Antaeotricha oxycentra explained

Antaeotricha oxycentra is a moth of the family Depressariidae. It is found in the Guianas and Brazil.[1]

The wingspan is about 16 mm. The forewings are whitish, slightly ochreous-tinged in the disc and with an elongate dark purple-grey blotch marked with black and ochreous-brown along the basal third of the dorsum, reaching the costa at the base. There is a suffused grey mark on the dorsum just beyond this and an irregularly dentate somewhat interrupted dark grey line from one-fourth of the costa to beyond the middle of the dorsum, as well as two triangular black dots transversely placed on the end of the cell, and a triangular black spot on the dorsum beneath these, its apex somewhat produced and nearly touching the lower.
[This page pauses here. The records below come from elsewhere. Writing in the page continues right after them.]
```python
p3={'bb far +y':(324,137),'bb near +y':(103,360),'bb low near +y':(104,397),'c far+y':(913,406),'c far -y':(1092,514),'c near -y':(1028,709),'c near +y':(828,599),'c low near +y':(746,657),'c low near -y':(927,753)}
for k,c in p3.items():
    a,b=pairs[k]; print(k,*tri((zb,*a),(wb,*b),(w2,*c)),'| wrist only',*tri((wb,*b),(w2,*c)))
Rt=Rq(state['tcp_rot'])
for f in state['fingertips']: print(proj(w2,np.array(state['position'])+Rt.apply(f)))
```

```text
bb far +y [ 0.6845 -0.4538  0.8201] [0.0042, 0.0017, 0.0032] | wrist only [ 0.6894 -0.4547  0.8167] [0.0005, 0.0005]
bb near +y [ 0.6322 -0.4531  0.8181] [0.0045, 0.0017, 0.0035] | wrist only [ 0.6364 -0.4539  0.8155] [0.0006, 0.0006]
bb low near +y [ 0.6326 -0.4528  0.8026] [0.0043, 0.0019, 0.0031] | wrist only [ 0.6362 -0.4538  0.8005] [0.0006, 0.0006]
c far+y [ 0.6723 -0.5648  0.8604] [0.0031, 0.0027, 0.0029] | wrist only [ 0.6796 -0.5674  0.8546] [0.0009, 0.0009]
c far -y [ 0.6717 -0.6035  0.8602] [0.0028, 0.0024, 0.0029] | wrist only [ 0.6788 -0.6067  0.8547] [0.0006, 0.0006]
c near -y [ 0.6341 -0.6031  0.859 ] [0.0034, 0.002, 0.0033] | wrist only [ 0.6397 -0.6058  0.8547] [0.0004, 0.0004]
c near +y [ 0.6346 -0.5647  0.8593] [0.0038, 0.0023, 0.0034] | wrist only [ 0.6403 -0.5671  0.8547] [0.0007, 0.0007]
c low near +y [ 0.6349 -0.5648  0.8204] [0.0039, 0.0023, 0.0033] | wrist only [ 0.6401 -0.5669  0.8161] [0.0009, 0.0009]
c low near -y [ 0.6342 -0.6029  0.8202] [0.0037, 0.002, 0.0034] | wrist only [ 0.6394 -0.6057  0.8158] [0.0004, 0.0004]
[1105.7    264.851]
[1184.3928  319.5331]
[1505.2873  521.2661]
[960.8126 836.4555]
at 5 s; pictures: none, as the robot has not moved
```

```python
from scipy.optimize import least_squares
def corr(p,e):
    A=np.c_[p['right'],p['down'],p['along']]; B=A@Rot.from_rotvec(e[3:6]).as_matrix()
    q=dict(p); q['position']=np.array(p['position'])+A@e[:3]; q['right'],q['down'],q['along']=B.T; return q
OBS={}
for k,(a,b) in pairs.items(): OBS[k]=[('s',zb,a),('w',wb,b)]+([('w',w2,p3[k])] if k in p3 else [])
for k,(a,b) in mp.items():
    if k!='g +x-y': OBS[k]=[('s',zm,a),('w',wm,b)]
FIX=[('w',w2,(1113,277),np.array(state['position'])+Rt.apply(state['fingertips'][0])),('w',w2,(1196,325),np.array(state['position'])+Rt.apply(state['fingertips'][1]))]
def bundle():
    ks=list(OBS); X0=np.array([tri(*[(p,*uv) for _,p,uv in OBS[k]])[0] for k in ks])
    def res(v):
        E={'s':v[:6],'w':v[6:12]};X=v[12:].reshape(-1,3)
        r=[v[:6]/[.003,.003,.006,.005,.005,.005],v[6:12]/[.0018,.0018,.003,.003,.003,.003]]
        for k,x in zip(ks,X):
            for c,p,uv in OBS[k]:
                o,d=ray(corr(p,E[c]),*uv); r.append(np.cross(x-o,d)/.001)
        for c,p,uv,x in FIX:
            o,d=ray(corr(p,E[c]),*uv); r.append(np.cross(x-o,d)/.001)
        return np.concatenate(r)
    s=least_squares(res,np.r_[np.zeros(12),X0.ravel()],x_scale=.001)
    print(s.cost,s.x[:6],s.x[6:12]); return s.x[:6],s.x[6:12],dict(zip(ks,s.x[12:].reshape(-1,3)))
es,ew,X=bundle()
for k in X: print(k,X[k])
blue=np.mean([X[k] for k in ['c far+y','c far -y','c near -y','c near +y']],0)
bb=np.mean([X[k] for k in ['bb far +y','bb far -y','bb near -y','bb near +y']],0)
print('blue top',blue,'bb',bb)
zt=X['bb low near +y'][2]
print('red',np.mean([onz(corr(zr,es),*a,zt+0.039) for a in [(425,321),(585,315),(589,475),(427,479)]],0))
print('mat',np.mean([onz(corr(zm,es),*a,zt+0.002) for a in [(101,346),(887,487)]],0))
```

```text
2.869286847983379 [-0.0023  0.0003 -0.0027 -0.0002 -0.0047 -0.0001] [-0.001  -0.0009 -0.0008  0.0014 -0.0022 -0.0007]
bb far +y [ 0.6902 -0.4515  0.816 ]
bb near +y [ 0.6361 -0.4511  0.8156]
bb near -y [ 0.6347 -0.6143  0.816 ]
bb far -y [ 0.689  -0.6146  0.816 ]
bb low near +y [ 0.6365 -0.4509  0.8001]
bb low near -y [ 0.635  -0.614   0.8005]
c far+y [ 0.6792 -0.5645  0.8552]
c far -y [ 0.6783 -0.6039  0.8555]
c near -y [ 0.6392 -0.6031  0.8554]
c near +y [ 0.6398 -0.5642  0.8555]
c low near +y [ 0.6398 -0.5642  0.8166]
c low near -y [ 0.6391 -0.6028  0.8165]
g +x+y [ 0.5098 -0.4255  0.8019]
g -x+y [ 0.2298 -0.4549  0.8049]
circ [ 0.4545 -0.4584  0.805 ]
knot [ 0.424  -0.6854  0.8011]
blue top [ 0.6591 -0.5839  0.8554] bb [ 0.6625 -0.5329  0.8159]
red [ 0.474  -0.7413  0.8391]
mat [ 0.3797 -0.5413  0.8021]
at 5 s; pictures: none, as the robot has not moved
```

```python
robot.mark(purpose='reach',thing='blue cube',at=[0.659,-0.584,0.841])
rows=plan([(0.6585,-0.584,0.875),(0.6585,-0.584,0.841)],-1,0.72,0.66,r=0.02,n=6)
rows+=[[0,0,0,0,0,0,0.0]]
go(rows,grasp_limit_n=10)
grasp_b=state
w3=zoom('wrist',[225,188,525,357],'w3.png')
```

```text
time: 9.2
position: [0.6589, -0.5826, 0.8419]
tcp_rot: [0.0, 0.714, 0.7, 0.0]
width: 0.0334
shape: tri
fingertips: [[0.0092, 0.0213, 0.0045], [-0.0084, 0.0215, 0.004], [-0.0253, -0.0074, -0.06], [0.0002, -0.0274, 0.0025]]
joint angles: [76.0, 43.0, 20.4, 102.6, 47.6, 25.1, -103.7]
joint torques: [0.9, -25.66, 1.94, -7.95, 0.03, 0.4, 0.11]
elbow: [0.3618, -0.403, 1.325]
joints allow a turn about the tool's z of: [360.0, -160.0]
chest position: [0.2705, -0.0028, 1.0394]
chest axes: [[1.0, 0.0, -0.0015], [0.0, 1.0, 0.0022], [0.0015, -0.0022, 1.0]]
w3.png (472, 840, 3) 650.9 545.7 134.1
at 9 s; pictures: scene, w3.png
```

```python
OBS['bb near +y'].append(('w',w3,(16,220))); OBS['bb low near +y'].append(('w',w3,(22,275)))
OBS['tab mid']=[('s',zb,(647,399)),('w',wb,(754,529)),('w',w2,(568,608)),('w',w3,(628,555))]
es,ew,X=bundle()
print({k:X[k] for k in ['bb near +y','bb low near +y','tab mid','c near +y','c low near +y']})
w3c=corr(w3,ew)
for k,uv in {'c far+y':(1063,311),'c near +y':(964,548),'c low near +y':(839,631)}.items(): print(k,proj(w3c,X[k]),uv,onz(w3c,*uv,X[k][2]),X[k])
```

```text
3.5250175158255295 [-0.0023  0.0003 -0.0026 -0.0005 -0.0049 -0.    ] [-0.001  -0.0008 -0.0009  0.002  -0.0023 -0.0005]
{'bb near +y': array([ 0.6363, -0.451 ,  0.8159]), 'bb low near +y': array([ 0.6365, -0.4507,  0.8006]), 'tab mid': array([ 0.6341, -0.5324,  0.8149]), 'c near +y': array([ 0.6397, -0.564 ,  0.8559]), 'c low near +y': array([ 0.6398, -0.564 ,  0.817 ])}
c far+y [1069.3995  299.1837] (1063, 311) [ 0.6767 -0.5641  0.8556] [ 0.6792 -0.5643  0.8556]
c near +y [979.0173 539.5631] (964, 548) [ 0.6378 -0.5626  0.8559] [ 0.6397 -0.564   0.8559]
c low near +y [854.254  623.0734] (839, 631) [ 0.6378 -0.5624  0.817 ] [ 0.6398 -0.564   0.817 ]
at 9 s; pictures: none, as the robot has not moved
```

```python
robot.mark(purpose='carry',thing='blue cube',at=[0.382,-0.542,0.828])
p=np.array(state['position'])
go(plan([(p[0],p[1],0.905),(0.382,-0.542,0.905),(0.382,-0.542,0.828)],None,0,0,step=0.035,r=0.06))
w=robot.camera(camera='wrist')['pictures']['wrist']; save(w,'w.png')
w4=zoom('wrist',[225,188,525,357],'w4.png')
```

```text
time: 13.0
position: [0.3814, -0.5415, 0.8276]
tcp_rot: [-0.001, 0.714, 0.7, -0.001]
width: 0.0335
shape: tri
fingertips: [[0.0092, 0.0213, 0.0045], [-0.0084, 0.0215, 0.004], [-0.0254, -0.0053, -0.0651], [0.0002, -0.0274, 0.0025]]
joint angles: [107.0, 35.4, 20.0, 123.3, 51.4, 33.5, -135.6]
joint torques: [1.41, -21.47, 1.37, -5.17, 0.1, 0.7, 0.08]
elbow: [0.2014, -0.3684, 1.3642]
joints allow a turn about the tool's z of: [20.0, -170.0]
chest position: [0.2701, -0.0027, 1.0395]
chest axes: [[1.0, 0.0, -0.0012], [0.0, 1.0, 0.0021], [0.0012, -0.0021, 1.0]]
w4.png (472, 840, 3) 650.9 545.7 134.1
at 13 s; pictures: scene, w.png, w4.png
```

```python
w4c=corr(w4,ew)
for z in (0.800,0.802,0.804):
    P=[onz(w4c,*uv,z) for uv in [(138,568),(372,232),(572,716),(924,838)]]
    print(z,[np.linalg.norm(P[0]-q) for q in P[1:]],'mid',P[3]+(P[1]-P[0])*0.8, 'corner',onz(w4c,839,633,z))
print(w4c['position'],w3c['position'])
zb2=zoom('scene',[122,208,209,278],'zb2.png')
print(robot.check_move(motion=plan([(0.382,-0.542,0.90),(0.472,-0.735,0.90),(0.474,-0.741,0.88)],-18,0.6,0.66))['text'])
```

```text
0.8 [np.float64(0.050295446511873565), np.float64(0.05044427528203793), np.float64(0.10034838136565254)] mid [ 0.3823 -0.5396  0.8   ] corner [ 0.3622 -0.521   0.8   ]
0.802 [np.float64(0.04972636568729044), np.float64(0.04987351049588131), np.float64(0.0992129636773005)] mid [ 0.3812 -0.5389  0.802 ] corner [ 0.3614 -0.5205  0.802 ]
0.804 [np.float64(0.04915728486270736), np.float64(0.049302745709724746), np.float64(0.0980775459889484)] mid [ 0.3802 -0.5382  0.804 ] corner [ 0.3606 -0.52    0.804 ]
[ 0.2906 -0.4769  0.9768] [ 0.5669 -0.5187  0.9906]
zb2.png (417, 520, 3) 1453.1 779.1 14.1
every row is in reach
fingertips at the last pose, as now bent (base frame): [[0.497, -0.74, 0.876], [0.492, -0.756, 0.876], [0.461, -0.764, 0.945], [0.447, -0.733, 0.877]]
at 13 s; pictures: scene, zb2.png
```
A suffused violet-grey mark is found on the costa above these dots, and a bar in the disc beyond them. There is an indistinct violet-grey line from four-fifths of the costa to the tornus, somewhat sinuate near the costa and an indistinct violet-grey mark composed of four small confluent spots just before the apex and upper part of the termen, leaving a waved, white terminal line. The hindwings are grey, thinly scaled towards the base and with the costa expanded from the base to two-thirds, with a broad projection of long rough hairscales suffused with dark grey beneath, and a long whitish subcostal hair-pencil from the base lying beneath the forewings.[2]